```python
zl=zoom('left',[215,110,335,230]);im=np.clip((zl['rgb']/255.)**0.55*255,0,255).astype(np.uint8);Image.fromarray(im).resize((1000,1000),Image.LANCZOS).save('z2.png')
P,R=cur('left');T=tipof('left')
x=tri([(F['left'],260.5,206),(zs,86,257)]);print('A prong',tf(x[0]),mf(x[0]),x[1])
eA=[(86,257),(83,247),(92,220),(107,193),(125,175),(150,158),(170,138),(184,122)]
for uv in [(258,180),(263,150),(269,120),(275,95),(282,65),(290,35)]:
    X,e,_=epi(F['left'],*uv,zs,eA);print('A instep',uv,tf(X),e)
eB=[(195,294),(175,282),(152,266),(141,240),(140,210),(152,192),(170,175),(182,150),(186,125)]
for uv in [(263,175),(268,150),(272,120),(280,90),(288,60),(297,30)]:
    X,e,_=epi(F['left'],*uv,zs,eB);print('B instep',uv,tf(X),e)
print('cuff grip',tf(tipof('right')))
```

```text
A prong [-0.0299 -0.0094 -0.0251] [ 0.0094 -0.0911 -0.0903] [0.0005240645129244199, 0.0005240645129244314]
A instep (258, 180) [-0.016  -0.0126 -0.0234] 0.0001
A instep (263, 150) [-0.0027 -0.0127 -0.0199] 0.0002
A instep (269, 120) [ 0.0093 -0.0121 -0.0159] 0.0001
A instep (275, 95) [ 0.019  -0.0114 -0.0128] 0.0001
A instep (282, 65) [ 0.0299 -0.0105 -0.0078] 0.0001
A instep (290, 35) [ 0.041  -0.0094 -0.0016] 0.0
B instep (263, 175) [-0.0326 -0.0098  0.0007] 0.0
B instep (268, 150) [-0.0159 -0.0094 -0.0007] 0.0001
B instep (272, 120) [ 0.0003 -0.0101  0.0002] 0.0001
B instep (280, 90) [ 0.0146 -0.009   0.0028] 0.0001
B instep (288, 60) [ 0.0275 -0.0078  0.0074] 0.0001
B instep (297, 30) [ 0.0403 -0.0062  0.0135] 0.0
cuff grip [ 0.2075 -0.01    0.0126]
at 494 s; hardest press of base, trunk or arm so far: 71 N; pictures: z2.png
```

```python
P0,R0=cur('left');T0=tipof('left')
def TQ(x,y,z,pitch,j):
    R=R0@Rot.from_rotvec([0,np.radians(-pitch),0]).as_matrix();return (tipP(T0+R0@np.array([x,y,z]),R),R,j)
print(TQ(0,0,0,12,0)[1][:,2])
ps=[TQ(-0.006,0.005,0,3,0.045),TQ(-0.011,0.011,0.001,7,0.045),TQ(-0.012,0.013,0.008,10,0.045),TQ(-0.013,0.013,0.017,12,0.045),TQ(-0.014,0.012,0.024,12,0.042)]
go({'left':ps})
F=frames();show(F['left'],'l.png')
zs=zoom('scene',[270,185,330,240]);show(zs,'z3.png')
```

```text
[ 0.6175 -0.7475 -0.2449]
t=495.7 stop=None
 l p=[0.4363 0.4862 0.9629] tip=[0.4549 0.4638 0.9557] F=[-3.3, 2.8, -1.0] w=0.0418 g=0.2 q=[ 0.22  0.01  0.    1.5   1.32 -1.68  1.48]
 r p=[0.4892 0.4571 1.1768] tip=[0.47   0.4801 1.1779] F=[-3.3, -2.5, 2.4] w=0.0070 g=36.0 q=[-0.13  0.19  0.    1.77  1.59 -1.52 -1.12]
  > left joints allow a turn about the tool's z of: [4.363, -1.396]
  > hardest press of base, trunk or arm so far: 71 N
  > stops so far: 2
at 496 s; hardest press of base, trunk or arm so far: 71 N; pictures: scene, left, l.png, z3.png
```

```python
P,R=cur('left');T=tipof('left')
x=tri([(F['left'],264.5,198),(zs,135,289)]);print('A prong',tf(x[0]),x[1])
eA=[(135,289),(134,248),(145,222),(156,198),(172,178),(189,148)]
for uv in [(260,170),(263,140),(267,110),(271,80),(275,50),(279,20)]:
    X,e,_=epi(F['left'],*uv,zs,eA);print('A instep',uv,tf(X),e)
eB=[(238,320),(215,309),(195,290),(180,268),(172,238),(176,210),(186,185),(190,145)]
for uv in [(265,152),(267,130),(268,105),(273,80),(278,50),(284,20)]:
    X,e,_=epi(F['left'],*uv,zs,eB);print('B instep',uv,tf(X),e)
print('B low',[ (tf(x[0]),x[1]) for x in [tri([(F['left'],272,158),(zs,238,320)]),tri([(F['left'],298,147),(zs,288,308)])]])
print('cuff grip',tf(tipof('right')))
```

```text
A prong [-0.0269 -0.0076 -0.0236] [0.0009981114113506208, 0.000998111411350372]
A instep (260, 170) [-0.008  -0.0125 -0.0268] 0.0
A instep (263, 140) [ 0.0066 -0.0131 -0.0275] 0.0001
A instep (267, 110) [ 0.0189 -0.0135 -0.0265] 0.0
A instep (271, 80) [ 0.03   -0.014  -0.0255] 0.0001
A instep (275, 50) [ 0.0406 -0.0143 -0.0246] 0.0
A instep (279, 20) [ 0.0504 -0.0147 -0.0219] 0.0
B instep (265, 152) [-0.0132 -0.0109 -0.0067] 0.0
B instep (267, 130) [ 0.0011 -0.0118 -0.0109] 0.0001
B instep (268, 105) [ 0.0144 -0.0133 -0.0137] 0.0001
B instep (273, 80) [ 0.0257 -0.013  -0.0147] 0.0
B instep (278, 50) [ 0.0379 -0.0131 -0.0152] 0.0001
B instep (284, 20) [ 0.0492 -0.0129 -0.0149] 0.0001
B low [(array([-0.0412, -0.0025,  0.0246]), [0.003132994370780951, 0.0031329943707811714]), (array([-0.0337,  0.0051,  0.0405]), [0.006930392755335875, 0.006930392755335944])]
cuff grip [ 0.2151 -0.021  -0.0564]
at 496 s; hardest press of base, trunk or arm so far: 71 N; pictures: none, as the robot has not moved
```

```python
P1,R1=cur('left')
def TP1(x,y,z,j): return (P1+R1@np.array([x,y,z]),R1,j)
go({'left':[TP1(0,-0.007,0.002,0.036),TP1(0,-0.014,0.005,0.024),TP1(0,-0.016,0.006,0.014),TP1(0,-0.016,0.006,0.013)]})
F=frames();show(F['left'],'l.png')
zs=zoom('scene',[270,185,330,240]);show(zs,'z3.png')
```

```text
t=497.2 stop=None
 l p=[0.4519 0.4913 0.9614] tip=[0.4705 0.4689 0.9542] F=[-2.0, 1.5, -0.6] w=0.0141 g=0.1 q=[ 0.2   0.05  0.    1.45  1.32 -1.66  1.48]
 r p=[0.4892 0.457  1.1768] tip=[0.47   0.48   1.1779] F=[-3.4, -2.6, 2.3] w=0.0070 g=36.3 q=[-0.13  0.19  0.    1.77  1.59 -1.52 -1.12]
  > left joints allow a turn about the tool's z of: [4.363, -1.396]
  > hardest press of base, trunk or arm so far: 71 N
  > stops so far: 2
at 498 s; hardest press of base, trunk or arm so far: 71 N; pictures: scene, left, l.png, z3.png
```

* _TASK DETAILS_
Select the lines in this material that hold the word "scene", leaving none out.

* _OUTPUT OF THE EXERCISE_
zs=zoom('scene',[270,185,330,240]);show(zs,'z3.png')
at 496 s; hardest press of base, trunk or arm so far: 71 N; pictures: scene, left, l.png, z3.png
zs=zoom('scene',[270,185,330,240]);show(zs,'z3.png')
at 498 s; hardest press of base, trunk or arm so far: 71 N; pictures: scene, left, l.png, z3.png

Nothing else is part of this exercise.